But it must be clearly
understood that he shared still more the spirit of Hillel, whose maxim
was "to love thy fellow-creatures and draw them near to the Torah,"
and that he would have been fundamentally opposed to the new
missionary attitude of Paul. The doctrines of the Epistle to the
Romans, or the Epistle to the Ephesians, are absolutely antipathetic
to the ideal of the "Allegories of the Laws." Paul is allied in
spirit--though his expression is that of the fanatic rather than of
the philosopher--to the extreme allegorist section of philosophical
Jews at Alexandria, attacked by Philo for their shallowness in the
famous passage, quoted from _De Migratione Abrahami_ (ch. 16[358]),
who, because they recognized the spiritual meaning of the law,
rejected its literal commands; because they saw that circumcision
symbolized the abandonment of the sensual life, no longer observed the
ceremony.
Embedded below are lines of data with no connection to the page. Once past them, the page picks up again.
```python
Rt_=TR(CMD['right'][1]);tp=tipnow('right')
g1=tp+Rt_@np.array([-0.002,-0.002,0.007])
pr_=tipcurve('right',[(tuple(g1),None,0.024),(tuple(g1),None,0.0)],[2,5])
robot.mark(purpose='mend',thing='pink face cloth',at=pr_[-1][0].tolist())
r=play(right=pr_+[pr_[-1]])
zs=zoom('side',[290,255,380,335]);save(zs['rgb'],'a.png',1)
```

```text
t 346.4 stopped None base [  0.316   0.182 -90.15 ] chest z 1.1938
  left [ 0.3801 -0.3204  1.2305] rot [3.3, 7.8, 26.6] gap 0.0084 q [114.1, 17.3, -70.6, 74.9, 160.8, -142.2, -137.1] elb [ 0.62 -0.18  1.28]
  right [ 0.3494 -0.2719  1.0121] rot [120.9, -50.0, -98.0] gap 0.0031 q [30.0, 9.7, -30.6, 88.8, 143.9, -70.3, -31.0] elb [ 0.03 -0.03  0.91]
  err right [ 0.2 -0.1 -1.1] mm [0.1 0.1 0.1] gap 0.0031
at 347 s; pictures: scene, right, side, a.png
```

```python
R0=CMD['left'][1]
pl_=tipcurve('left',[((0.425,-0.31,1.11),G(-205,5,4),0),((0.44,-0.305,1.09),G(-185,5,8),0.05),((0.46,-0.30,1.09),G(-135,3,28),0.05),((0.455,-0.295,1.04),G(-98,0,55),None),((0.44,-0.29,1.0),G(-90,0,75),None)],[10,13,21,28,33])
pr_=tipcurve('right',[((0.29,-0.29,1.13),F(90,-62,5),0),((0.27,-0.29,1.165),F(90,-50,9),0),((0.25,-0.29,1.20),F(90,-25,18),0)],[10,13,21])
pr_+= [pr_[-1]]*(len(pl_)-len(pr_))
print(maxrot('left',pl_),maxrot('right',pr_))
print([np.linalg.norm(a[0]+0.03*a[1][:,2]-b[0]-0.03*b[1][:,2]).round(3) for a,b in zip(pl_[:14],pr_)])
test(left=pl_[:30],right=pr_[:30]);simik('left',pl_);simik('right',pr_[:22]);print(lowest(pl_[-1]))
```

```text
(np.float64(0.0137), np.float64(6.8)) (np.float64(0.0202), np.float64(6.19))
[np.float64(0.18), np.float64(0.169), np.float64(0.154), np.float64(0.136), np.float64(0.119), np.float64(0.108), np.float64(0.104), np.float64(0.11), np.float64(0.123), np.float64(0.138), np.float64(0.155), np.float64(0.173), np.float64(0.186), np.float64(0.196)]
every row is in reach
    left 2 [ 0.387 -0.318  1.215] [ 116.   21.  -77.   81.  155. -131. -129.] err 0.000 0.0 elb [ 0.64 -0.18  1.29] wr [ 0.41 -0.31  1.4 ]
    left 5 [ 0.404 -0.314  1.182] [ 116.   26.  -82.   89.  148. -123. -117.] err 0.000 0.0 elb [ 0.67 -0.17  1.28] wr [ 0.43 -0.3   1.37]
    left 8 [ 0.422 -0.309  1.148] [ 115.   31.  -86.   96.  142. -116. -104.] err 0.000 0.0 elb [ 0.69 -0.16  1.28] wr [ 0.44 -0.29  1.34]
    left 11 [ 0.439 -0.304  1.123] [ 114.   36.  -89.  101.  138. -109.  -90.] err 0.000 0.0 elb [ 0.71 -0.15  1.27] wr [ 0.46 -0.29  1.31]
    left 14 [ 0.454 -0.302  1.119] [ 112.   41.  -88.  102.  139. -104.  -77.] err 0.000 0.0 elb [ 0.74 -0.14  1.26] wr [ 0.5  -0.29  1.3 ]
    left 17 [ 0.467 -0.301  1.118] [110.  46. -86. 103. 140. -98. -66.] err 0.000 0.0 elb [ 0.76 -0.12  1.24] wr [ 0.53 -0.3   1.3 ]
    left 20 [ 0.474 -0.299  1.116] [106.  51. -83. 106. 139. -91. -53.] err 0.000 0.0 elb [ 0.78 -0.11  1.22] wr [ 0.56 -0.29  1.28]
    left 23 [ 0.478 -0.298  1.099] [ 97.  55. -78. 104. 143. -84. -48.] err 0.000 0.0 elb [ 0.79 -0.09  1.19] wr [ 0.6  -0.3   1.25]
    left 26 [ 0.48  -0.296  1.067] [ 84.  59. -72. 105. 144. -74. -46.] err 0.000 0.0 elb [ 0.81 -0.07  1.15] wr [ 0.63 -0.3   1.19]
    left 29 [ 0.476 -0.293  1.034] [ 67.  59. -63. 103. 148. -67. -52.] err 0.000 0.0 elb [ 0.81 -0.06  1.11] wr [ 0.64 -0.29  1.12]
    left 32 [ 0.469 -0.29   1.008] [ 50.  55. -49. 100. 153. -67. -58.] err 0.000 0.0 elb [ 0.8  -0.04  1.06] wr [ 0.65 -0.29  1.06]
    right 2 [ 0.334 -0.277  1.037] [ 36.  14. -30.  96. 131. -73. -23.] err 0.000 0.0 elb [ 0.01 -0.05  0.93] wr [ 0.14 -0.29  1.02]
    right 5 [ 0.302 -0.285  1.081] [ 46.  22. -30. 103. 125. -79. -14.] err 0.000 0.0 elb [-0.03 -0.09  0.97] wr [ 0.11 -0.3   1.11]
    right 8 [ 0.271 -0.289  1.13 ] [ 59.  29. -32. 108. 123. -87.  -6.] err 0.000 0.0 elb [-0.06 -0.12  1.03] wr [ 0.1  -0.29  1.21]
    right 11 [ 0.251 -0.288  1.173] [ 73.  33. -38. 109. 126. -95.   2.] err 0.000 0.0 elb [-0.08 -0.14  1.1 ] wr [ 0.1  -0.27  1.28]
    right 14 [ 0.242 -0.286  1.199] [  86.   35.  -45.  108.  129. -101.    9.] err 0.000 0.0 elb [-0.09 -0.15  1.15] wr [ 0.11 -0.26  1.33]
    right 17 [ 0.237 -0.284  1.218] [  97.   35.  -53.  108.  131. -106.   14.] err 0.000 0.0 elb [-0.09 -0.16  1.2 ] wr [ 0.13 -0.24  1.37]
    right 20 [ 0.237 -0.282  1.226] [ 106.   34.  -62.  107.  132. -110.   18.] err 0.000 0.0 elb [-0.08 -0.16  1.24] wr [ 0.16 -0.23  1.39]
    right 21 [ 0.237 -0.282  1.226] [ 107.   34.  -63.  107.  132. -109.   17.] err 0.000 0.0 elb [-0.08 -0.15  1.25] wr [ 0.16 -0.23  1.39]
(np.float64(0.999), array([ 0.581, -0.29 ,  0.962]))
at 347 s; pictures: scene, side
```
The same antinomian spirit is shown in the Epistle to the
Galatians by the allegory of the children whom Abraham had by Hagar
the bondwoman and Sarah the free wife: "For there are the two
covenants, the one from the mount of Sinai which gendereth to bondage,
which is Hagar.... But we, brethren, as Isaac was, are the children of
promise." To Philo the law and the observance of the letter were the
high-road to freedom and the Divine spirit, and, remaining loyal to
the Jewish conception of religion, for all his philosophical outlook,
he said: "The rejection of the [Greek: Nomos] will produce chaos in
our lives.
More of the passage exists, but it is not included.